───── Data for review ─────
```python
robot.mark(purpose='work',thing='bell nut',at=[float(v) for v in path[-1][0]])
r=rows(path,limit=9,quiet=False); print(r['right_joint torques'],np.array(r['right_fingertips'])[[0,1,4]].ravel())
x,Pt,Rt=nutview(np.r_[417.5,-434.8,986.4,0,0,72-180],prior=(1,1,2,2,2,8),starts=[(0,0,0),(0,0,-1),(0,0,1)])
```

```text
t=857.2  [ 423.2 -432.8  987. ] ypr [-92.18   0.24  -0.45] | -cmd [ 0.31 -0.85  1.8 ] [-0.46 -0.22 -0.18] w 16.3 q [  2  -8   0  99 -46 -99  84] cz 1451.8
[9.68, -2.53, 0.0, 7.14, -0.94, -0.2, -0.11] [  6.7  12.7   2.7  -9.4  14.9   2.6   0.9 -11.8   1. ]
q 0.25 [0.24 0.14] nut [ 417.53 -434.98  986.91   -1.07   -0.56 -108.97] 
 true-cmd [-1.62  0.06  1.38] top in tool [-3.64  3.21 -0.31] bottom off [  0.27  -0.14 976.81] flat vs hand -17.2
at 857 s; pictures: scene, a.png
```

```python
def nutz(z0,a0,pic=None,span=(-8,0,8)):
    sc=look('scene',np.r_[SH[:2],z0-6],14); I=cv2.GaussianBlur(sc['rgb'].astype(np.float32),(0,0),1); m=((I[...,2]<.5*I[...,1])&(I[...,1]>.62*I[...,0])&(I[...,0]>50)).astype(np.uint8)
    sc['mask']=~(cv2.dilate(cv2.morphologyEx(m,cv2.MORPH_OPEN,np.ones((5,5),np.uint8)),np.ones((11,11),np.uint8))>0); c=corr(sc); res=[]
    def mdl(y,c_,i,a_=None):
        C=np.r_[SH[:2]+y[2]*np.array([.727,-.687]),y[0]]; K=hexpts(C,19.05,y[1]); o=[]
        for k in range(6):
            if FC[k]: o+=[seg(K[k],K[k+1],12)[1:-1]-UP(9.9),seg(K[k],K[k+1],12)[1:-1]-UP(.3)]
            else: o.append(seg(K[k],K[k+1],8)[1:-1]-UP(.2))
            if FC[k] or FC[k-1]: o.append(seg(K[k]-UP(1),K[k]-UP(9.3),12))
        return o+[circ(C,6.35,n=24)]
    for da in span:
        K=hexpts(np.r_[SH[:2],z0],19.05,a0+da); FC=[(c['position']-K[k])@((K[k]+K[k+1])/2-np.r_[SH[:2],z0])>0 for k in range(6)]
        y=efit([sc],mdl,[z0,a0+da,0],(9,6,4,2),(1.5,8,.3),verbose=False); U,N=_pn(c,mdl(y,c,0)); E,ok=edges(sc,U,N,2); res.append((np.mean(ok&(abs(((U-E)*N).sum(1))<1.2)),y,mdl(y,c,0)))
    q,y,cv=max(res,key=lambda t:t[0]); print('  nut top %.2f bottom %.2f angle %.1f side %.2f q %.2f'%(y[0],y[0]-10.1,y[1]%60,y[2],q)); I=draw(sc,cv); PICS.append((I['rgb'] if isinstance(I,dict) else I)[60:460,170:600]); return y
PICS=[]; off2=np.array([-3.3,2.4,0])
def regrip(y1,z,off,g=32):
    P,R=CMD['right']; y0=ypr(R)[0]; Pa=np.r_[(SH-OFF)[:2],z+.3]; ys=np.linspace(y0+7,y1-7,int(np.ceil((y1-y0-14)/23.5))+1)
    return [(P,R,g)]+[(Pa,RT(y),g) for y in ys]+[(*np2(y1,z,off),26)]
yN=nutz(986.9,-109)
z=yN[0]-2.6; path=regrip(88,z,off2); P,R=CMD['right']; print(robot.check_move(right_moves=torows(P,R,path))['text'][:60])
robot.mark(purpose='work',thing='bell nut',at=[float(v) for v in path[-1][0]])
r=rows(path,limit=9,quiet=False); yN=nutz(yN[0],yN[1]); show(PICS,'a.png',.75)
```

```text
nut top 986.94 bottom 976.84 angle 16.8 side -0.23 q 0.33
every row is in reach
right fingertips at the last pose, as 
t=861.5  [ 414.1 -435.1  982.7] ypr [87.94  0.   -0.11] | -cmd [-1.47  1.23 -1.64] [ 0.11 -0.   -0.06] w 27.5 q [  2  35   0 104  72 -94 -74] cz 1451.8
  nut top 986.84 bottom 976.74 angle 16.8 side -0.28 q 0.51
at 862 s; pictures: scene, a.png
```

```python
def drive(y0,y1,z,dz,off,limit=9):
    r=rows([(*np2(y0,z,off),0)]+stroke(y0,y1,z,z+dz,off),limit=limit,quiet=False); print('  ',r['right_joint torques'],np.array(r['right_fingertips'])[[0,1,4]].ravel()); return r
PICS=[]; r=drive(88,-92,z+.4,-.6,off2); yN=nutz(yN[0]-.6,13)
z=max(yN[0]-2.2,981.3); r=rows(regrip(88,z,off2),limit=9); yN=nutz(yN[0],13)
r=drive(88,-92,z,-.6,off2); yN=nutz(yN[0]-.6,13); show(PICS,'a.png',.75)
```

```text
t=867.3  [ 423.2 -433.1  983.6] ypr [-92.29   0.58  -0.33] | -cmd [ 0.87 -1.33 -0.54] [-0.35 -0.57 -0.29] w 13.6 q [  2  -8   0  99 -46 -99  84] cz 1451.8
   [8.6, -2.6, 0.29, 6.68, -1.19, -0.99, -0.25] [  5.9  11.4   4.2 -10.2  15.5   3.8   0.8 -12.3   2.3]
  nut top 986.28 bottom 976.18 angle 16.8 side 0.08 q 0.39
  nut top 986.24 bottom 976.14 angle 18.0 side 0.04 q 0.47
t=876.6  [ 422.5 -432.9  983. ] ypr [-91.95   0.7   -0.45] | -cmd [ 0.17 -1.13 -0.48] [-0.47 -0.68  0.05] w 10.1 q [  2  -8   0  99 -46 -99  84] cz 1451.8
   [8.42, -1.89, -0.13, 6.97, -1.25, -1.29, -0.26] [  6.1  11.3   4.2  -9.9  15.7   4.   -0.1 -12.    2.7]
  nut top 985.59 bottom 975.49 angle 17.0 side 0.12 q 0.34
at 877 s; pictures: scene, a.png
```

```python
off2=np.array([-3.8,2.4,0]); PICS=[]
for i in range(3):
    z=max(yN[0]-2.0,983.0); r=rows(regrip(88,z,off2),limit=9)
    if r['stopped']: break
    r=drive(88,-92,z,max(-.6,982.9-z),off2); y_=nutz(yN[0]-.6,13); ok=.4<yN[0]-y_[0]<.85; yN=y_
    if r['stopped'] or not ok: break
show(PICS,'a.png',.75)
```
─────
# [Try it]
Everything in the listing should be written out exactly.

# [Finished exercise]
```python
robot.mark(purpose='work',thing='bell nut',at=[float(v) for v in path[-1][0]])
r=rows(path,limit=9,quiet=False); print(r['right_joint torques'],np.array(r['right_fingertips'])[[0,1,4]].ravel())
x,Pt,Rt=nutview(np.r_[417.5,-434.8,986.4,0,0,72-180],prior=(1,1,2,2,2,8),starts=[(0,0,0),(0,0,-1),(0,0,1)])
```

```text
t=857.2  [ 423.2 -432.8  987. ] ypr [-92.18   0.24  -0.45] | -cmd [ 0.31 -0.85  1.8 ] [-0.46 -0.22 -0.18] w 16.3 q [  2  -8   0  99 -46 -99  84] cz 1451.8
[9.68, -2.53, 0.0, 7.14, -0.94, -0.2, -0.11] [  6.7  12.7   2.7  -9.4  14.9   2.6   0.9 -11.8   1. ]
q 0.25 [0.24 0.14] nut [ 417.53 -434.98  986.91   -1.07   -0.56 -108.97] 
 true-cmd [-1.62  0.06  1.38] top in tool [-3.64  3.21 -0.31] bottom off [  0.27  -0.14 976.81] flat vs hand -17.2
at 857 s; pictures: scene, a.png
```

```python
def nutz(z0,a0,pic=None,span=(-8,0,8)):
    sc=look('scene',np.r_[SH[:2],z0-6],14); I=cv2.GaussianBlur(sc['rgb'].astype(np.float32),(0,0),1); m=((I[...,2]<.5*I[...,1])&(I[...,1]>.62*I[...,0])&(I[...,0]>50)).astype(np.uint8)
    sc['mask']=~(cv2.dilate(cv2.morphologyEx(m,cv2.MORPH_OPEN,np.ones((5,5),np.uint8)),np.ones((11,11),np.uint8))>0); c=corr(sc); res=[]
    def mdl(y,c_,i,a_=None):
        C=np.r_[SH[:2]+y[2]*np.array([.727,-.687]),y[0]]; K=hexpts(C,19.05,y[1]); o=[]
        for k in range(6):
            if FC[k]: o+=[seg(K[k],K[k+1],12)[1:-1]-UP(9.9),seg(K[k],K[k+1],12)[1:-1]-UP(.3)]
            else: o.append(seg(K[k],K[k+1],8)[1:-1]-UP(.2))
            if FC[k] or FC[k-1]: o.append(seg(K[k]-UP(1),K[k]-UP(9.3),12))
        return o+[circ(C,6.35,n=24)]
    for da in span:
        K=hexpts(np.r_[SH[:2],z0],19.05,a0+da); FC=[(c['position']-K[k])@((K[k]+K[k+1])/2-np.r_[SH[:2],z0])>0 for k in range(6)]
        y=efit([sc],mdl,[z0,a0+da,0],(9,6,4,2),(1.5,8,.3),verbose=False); U,N=_pn(c,mdl(y,c,0)); E,ok=edges(sc,U,N,2); res.append((np.mean(ok&(abs(((U-E)*N).sum(1))<1.2)),y,mdl(y,c,0)))
    q,y,cv=max(res,key=lambda t:t[0]); print('  nut top %.2f bottom %.2f angle %.1f side %.2f q %.2f'%(y[0],y[0]-10.1,y[1]%60,y[2],q)); I=draw(sc,cv); PICS.append((I['rgb'] if isinstance(I,dict) else I)[60:460,170:600]); return y
PICS=[]; off2=np.array([-3.3,2.4,0])
def regrip(y1,z,off,g=32):
    P,R=CMD['right']; y0=ypr(R)[0]; Pa=np.r_[(SH-OFF)[:2],z+.3]; ys=np.linspace(y0+7,y1-7,int(np.ceil((y1-y0-14)/23.5))+1)
    return [(P,R,g)]+[(Pa,RT(y),g) for y in ys]+[(*np2(y1,z,off),26)]
yN=nutz(986.9,-109)
z=yN[0]-2.6; path=regrip(88,z,off2); P,R=CMD['right']; print(robot.check_move(right_moves=torows(P,R,path))['text'][:60])
robot.mark(purpose='work',thing='bell nut',at=[float(v) for v in path[-1][0]])
r=rows(path,limit=9,quiet=False); yN=nutz(yN[0],yN[1]); show(PICS,'a.png',.75)
```

```text
nut top 986.94 bottom 976.84 angle 16.8 side -0.23 q 0.33
every row is in reach
right fingertips at the last pose, as 
t=861.5  [ 414.1 -435.1  982.7] ypr [87.94  0.   -0.11] | -cmd [-1.47  1.23 -1.64] [ 0.11 -0.   -0.06] w 27.5 q [  2  35   0 104  72 -94 -74] cz 1451.8
  nut top 986.84 bottom 976.74 angle 16.8 side -0.28 q 0.51
at 862 s; pictures: scene, a.png
```

```python
def drive(y0,y1,z,dz,off,limit=9):
    r=rows([(*np2(y0,z,off),0)]+stroke(y0,y1,z,z+dz,off),limit=limit,quiet=False); print('  ',r['right_joint torques'],np.array(r['right_fingertips'])[[0,1,4]].ravel()); return r
PICS=[]; r=drive(88,-92,z+.4,-.6,off2); yN=nutz(yN[0]-.6,13)
z=max(yN[0]-2.2,981.3); r=rows(regrip(88,z,off2),limit=9); yN=nutz(yN[0],13)
r=drive(88,-92,z,-.6,off2); yN=nutz(yN[0]-.6,13); show(PICS,'a.png',.75)
```

```text
t=867.3  [ 423.2 -433.1  983.6] ypr [-92.29   0.58  -0.33] | -cmd [ 0.87 -1.33 -0.54] [-0.35 -0.57 -0.29] w 13.6 q [  2  -8   0  99 -46 -99  84] cz 1451.8
   [8.6, -2.6, 0.29, 6.68, -1.19, -0.99, -0.25] [  5.9  11.4   4.2 -10.2  15.5   3.8   0.8 -12.3   2.3]
  nut top 986.28 bottom 976.18 angle 16.8 side 0.08 q 0.39
  nut top 986.24 bottom 976.14 angle 18.0 side 0.04 q 0.47
t=876.6  [ 422.5 -432.9  983. ] ypr [-91.95   0.7   -0.45] | -cmd [ 0.17 -1.13 -0.48] [-0.47 -0.68  0.05] w 10.1 q [  2  -8   0  99 -46 -99  84] cz 1451.8
   [8.42, -1.89, -0.13, 6.97, -1.25, -1.29, -0.26] [  6.1  11.3   4.2  -9.9  15.7   4.   -0.1 -12.    2.7]
  nut top 985.59 bottom 975.49 angle 17.0 side 0.12 q 0.34
at 877 s; pictures: scene, a.png
```

```python
off2=np.array([-3.8,2.4,0]); PICS=[]
for i in range(3):
    z=max(yN[0]-2.0,983.0); r=rows(regrip(88,z,off2),limit=9)
    if r['stopped']: break
    r=drive(88,-92,z,max(-.6,982.9-z),off2); y_=nutz(yN[0]-.6,13); ok=.4<yN[0]-y_[0]<.85; yN=y_
    if r['stopped'] or not ok: break
show(PICS,'a.png',.75)
```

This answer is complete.